Bidding farewell to the “boys” of his regiment on June 25, 1863, Fr. Nash would spend a number of years working at various Society schools and missions in New York and Canada. After a brief time as vice president of Fordham Prep and University during the 1863-1864 school year, he headed north first to teach at a mission school among a congregation of German Jesuits at St. Stanislaus in Guelph, Ontario, and then to teach English and Latin at St. Mary’s College in Montreal. After a brief stint at St. Joseph’s Church in Troy, New York, he returned to Canada, splitting his time from 1866-1869 between St. Mary’s and ministering to lumberjack settlements and nearby Catholic Native American communities.
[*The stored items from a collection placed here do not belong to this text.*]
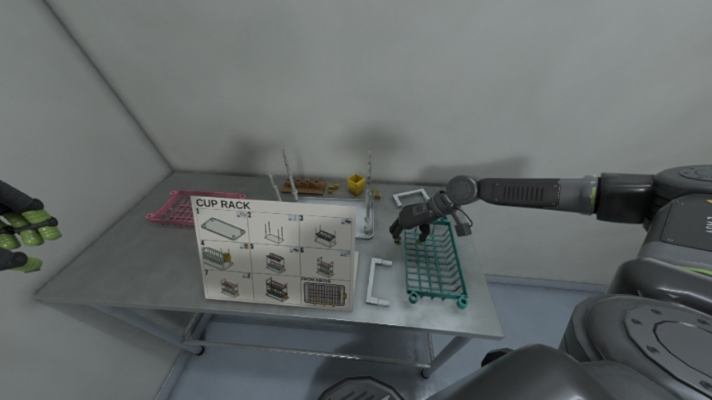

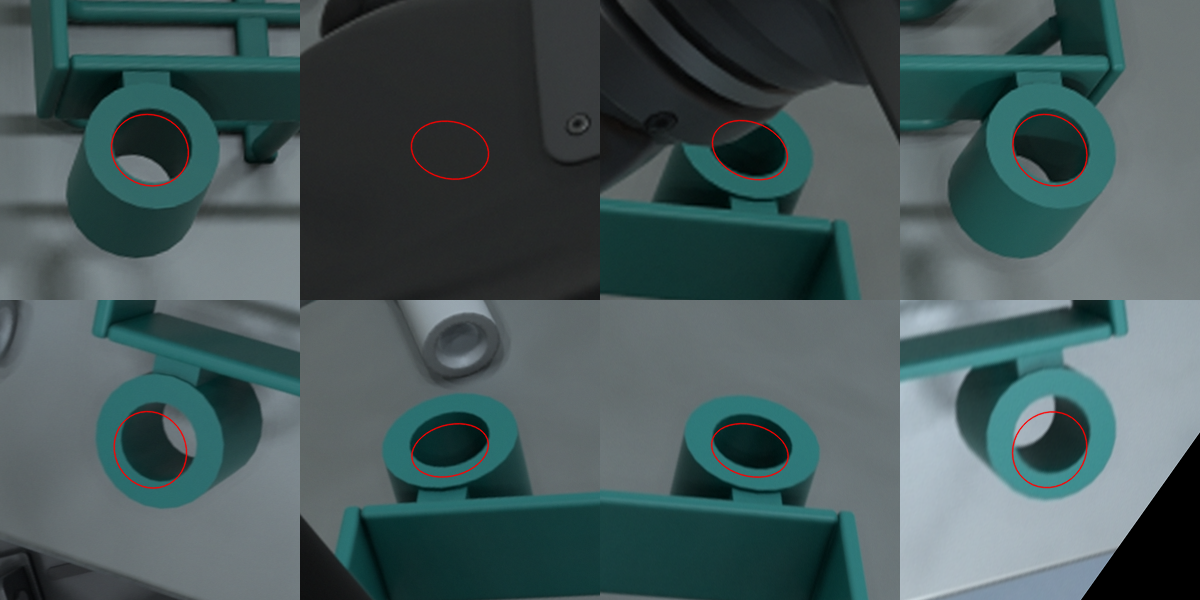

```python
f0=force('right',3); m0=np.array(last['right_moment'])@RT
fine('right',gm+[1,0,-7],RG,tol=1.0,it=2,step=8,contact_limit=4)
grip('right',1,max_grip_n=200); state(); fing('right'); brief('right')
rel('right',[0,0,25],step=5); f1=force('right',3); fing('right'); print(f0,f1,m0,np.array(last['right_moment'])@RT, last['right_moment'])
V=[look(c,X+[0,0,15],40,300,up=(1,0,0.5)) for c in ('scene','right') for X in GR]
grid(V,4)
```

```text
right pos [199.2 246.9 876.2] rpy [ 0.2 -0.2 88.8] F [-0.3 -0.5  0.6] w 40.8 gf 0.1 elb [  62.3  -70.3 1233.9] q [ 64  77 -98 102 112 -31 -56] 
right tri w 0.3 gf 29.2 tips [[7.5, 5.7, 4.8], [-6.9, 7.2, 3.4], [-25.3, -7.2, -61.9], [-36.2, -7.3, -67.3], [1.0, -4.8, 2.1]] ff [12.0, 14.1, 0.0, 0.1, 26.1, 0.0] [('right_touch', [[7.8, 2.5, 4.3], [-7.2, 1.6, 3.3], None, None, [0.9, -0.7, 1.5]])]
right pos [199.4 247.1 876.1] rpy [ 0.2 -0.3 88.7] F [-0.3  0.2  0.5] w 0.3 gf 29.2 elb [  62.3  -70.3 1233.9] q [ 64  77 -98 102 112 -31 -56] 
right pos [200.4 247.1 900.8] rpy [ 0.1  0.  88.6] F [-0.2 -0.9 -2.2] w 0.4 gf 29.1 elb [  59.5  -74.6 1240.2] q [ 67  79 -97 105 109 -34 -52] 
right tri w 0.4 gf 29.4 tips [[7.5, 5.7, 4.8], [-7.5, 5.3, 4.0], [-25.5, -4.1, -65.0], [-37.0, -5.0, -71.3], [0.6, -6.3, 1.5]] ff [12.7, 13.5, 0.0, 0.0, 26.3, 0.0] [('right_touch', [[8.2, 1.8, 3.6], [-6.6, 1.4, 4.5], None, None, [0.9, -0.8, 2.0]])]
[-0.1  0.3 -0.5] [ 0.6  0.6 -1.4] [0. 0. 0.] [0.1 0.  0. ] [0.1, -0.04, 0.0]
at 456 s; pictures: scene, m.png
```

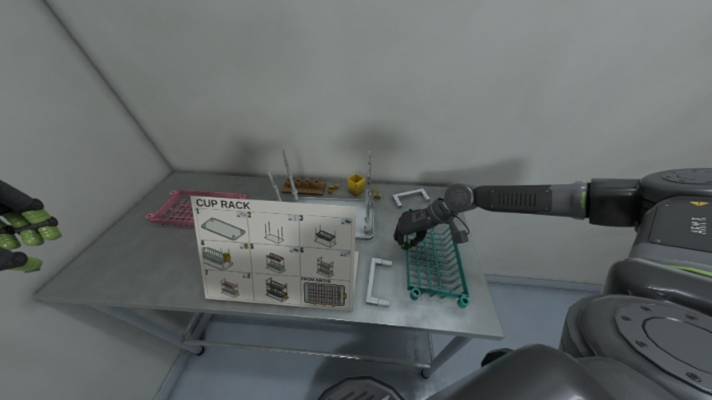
Fr. Nash was no stranger to the railroads throughout the early 1870s, serving as a retreat master back in Louisville, a military chaplain at Xavier and West Point, and an English teacher at the newly-opened Canisius College in Buffalo before heading north once again to live and work in and around Montreal. In 1874, he was sent back to St. Joseph’s in Troy. With the exception of a few semesters as spiritual director at Holy Cross in Worcester, Massachusetts and some time at St. Lawrence O’Toole Church in Manhattan (today, St. Ignatius on the Upper East Side), Nash would remain in Troy for the rest of his life, preaching and saying Mass, ministering to the sick through terrible winters and a deadly small-pox outbreak, and running a school for local boys considering the priesthood.
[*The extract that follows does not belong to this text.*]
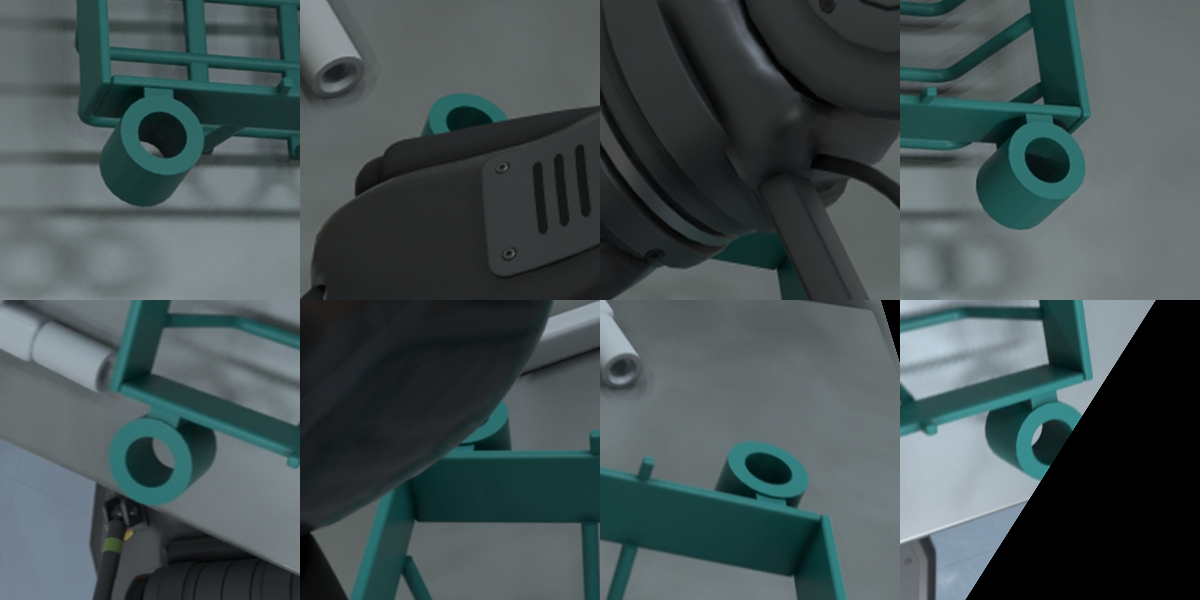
Fr. Michael Nash passed away on September 6, 1895, a few weeks before his seventy-first birthday. In his obituary, his brother Jesuits would describe Father as “brave man and naturally pugnacious; not afraid of danger and always ready for a daring expedition; and a capital storyteller who could amuse and interest his hearers for hours and hours.” In closing they would note, “Father Nash was exact in his religious duties. It is said that during the time he was with his Zouaves he never once missed saying his breviary. When not overcome by his fiery temper, he was amiable and made a number of warm friends. He was much loved by the poor wherever he went and he did not spare himself in laboring for them.”